Using the BMI as subject criteria reduces the risk of obesity in subjects and this effect on the pharmacokinetics of medications, therefore making the results of the trial more reliable and relevant to this review. The measurement of HbA1c in this investigation was the end point, following standards set by the National Glycohemoglobin Standardisation Program (NGSP) for the United Kingdom Prospective Diabetes Study (UKPDS) (NGSP, 2014). Secondary end points included changes in body weight, fasting plasma glucose, seven-point plasma glucose profiles (before each meal, 90 minutes after breakfast, lunch and dinner, and at bedtime), and beta-cell function based on fasting insulin, fasting C-peptide, and fasting proinsulin to insulin ratio. Increasing the number of end points improves the reliability of final results, provides an exclusion criterion for anomalous results, and allows analysis on the intent to treat population.
HbA1c levels were also the end point of the UKPDS (1977–1997), one of the largest scale studies into type II diabetes with a subject number of 5 102. The scale of this study increases its reliability. This study showed a positive correlation between HbA1c levels and the risk of developing diabetic complications, therefore standardising HbA1c as a measurement criteria in diabetes. Although now outdated, it has still provided a single reference standard for risk assessment in type I and type II diabetes (The Oxford Centre for Diabetes, Endocrinology and Metabolism, 1997).

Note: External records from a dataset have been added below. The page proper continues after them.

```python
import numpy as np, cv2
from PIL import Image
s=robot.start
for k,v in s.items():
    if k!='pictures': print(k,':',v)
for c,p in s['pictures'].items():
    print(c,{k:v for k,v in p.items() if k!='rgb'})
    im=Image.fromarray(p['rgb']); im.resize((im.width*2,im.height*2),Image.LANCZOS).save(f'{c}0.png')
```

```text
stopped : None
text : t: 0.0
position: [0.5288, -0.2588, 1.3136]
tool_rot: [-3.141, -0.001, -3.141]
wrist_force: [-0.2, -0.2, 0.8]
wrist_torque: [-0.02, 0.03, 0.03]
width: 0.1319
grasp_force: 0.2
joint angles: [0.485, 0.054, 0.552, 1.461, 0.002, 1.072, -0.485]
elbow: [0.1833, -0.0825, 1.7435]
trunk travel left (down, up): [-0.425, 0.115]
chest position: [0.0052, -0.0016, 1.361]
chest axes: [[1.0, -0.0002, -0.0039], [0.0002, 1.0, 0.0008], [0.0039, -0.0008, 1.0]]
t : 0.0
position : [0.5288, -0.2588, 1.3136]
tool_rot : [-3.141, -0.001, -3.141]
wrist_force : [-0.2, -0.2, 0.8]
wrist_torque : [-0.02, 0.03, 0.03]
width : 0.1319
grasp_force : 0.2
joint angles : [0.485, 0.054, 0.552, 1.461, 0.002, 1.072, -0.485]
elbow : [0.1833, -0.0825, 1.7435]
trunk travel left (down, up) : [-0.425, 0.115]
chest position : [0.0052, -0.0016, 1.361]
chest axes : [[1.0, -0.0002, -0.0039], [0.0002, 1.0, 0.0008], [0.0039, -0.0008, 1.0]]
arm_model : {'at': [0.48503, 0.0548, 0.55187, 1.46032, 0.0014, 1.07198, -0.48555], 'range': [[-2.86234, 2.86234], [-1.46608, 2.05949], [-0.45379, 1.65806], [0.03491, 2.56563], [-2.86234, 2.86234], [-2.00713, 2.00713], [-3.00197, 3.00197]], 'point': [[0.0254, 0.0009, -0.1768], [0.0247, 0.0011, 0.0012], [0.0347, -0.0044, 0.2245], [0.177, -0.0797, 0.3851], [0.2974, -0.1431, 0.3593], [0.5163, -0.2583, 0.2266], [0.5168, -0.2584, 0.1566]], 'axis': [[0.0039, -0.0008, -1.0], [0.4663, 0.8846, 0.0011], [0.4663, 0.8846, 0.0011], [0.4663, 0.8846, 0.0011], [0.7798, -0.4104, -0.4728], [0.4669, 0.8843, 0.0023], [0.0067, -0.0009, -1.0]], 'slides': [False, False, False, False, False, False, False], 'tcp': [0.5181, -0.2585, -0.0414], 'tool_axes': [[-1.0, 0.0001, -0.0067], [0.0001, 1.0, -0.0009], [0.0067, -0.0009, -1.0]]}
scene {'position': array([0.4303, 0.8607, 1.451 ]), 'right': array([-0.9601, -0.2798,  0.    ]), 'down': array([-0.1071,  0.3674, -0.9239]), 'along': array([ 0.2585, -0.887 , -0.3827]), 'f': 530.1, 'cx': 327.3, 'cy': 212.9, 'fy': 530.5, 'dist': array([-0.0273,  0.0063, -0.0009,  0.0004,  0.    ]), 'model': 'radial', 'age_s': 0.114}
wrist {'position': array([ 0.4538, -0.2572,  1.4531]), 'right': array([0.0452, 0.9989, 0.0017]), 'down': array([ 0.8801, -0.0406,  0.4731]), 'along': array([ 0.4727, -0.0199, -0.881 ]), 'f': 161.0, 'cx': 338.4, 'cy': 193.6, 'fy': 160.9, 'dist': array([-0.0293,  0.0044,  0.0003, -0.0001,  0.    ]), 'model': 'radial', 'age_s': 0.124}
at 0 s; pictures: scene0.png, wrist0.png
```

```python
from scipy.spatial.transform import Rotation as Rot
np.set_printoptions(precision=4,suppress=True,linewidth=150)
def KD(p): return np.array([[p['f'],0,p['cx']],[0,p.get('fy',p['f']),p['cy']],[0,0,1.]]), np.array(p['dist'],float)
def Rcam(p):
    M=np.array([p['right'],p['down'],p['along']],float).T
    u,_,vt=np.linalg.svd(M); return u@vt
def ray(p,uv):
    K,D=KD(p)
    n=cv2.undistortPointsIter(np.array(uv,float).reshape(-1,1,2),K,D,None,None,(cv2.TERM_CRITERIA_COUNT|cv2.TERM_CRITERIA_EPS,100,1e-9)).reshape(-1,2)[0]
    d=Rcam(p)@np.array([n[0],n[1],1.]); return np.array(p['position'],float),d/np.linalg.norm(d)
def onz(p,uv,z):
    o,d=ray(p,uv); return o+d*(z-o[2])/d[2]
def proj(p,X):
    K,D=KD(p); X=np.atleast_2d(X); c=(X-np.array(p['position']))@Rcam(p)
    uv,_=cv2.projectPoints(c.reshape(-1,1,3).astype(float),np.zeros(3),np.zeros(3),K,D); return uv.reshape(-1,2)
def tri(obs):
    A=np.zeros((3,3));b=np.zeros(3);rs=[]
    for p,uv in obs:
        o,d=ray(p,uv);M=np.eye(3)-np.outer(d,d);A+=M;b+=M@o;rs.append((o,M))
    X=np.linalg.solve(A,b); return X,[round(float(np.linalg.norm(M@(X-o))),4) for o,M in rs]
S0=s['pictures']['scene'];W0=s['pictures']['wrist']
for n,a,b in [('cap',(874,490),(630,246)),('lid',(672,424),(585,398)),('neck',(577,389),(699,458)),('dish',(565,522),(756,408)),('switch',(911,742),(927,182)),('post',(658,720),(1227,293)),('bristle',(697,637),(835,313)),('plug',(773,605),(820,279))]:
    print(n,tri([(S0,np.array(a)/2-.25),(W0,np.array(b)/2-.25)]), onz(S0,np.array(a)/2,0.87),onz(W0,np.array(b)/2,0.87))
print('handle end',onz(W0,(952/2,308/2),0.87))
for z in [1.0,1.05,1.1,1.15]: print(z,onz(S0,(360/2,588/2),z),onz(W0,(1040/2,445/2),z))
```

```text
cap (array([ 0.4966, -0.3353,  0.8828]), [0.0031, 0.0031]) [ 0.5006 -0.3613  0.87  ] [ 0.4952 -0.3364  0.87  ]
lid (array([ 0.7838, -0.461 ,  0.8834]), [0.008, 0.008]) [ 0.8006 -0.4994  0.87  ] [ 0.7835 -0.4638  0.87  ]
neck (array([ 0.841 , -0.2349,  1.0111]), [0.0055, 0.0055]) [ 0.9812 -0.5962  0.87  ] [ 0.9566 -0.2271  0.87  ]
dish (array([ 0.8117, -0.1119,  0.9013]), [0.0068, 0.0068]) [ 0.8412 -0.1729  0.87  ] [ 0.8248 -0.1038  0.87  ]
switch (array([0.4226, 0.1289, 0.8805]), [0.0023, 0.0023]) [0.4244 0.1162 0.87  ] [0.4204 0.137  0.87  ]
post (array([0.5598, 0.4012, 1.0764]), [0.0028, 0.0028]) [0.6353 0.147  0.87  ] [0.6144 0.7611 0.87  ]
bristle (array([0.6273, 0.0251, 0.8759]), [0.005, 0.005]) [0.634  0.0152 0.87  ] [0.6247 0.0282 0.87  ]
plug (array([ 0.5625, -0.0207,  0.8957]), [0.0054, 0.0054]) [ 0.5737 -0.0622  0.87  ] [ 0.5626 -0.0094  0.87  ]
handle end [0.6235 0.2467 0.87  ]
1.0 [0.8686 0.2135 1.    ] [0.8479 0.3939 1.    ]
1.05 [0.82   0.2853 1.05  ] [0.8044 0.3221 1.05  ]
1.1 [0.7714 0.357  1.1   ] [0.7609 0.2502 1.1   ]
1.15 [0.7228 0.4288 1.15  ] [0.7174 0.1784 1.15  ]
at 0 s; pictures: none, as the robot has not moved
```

The evidence supporting the conclusion from Nauck et al (2009) consists of statistical analysis of the subjects recorded HbA1c levels. The results were obtained through carrying out a double blind quantitative study, reducing the risk of bias and interference. The constants were that each subject was treated with metformin and went through the same assessment structure before selection: they met a certain criteria, for example 7–11% HbA1c levels, ensuring consistency. The results were analysed using an analysis of covariance model with treatment, country, and previous treatment as fixed effects and baseline as the covariate. However, the baseline characteristics appeared consistent across each treatment group.
Conclusions
Overall, the medication regime may be effective in treating type II diabetes; however, the risk of possible ADRs and DIs is increased when self-prescribing medications. A general practitioner plays a large role in monitoring your medication regime and underlying condition. However, due to lack of clear legislation, self-medicating is a regular occurrence in the UAE. A more uniformed and clear list similar to that of Europe and the UK needs to be put in place as well as clear guidance for those in the pharmaceutical industry.